The other great save system I'd like to mention is Zelda: Majora's Mask
which appeared on the Nintendo 64 two years ago. The save system here is reasonably complicated,
but, aside from one potentially infuriating problem, works exceedingly well. The save system
is composed of two parts - a permanent save, and a temporary save. The game mechanics are that
your character gets 72 'hours' (minutes, in real time) before the world is due to end, but
you can go back in time to the start of the three days at any point you like. Going back in time
also activates the permanent save feature: any major items you have collected and any bosses you
have beaten will be saved, but any money, ammunition and puzzles you have completed will be
reset. What I really like about this set-up is that it makes the 72-minute time limit in which
to find an item or complete a level or quest really meaningful, giving some penalty for making
the save and restarting the timer, but keeping what's important. The temporary save is another
great idea: you get to save your game at certain locations in the gameworld, but you have to quit
the game after saving, and once you resume, the save is obliterated. This means that you can't
ever try something, then just load up again if it doesn't work, because there's no save to load
after you resume! Any catastrophic screw-up can only be remedied by going back to when you last
permanently saved. This dual save system really adds to the game, bringing challenge as well as
forcing you to play on after a mistake rather than neutering the challenge by letting you
keep retrying a tough area without a penalty. The only problem with the system comes if there's
a power cut or other mishap after you've spent 70 minutes clearing a level and were about to
make a permanent save...
I've given a couple of examples of good console save systems and bad PC ones, but this isn't to
say that all PC saving mechanisms are bad and all console ones good.
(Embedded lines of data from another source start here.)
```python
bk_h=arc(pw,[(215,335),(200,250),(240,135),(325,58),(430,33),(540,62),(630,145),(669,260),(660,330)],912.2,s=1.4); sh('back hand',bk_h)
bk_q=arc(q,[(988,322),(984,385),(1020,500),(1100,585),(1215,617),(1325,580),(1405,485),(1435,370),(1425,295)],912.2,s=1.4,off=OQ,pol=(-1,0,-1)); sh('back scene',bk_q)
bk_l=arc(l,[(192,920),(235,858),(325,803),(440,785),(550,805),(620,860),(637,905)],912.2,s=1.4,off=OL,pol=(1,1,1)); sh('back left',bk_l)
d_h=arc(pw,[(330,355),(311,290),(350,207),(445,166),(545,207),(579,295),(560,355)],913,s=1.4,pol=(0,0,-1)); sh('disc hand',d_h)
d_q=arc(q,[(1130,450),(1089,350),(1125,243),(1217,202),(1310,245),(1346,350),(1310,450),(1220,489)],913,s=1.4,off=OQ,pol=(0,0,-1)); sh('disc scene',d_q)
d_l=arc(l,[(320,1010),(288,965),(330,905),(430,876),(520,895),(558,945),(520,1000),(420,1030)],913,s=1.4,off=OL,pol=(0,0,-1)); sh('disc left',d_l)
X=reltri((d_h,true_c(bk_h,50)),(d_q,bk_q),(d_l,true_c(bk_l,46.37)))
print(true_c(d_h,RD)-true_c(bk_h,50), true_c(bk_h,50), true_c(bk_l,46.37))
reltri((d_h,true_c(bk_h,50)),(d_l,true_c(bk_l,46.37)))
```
They aren't. But I do think
that game developers really ought to think about what effect their save systems will have on the
games they are creating. Will a save-anywhere system really up the challenge by allowing some
really difficult tasks to be inserted into levels, or will it just result in constant trial and
error until something works? Will forcing players to do an entire level without saving require
constant concentration and skill, or will it make players overcautious and put too much pressure
on them? These questions ought to be asked by designers, and in many cases it's painfully clear
that they either haven't been, or have been answered wrongly. At the very least, I would like to
see far fewer of the games allowing constant saving, and other options investigated: perhaps only
allowing a save after a successfully completed objective, or just before or after a difficult
section of a level?
In summing up, the expansive and lengthy games of today really do need a save system of some
sort if they aren't to be cut back in scale or nigh-on impossible to complete, but that
doesn't mean that either completely-free or completely-restricted saving is the best option.
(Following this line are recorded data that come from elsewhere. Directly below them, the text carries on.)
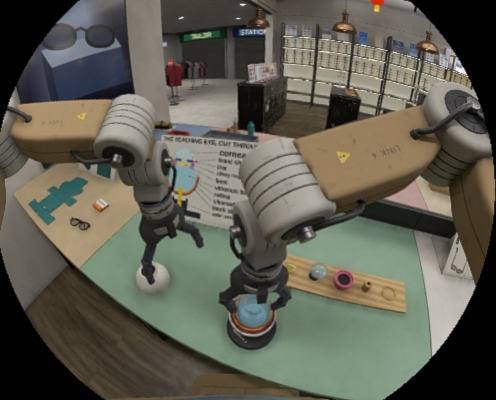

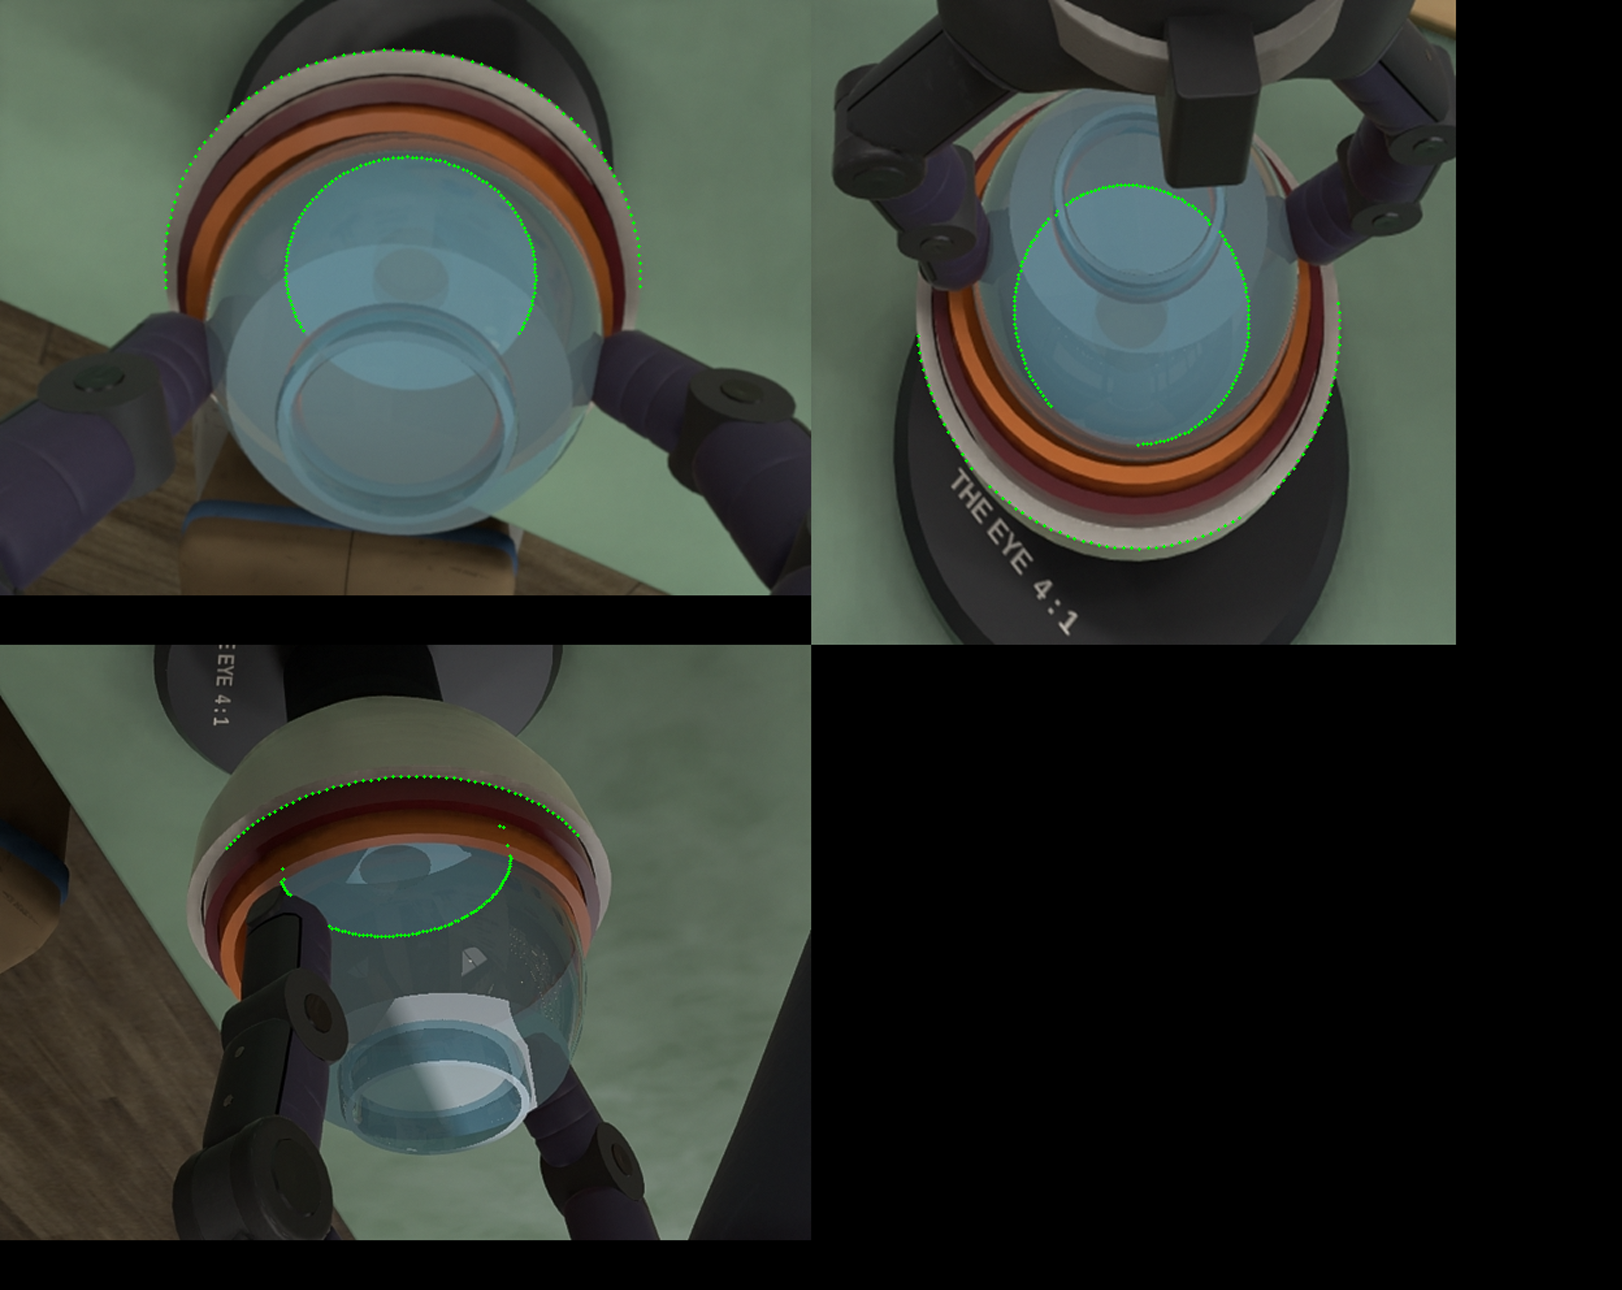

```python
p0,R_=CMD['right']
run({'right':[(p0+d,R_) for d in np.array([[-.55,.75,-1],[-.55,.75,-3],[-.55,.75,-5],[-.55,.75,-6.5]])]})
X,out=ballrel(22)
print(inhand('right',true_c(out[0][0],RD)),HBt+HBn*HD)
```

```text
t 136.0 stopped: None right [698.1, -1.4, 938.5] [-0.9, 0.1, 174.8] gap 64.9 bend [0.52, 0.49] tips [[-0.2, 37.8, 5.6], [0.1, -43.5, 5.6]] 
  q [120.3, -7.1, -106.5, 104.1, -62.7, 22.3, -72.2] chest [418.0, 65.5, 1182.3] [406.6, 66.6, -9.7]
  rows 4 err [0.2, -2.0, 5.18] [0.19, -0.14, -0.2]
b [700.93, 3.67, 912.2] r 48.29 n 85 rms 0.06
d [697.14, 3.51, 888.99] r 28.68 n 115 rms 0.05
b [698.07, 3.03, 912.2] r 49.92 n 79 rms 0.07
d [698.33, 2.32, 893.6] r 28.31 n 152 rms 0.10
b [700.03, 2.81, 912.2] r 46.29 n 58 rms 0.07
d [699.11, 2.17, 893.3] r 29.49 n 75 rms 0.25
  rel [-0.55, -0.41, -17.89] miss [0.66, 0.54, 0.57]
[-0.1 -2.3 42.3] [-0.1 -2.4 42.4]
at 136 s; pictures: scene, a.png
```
Each distinct game ought to have a well-planned and executed saving system, and developers ought
not to be afraid to try something new if they think it'll work for their concept. But as I said
in a previous editorial, just don't go too far...
Tangycheese's response:
There's nothing quite as annoying as having to do the same level again
and again everytime you play a game. Anyone who bought Lylat Wars
on the N64 will know exactly what I'm talking about. A game's save system is all-important,
because how, and when, you are able to save directly influencea the challenge of a game. Too much,
such as in JK2, and any puzzle can merely be continually repeated until it's done right. Too few,
and frustration will set in whenever you die, which will greatly detract from the game's playability.
TimeSplitters 2 is an excellent example of a save system well done. Strangely I have no
real difference in opinion with Mav on this one. There have been too many games which have
been nearly ruined by a dodgy save system in the past, and great care needs to be taken
to ensure this does not continue on future console and PC games.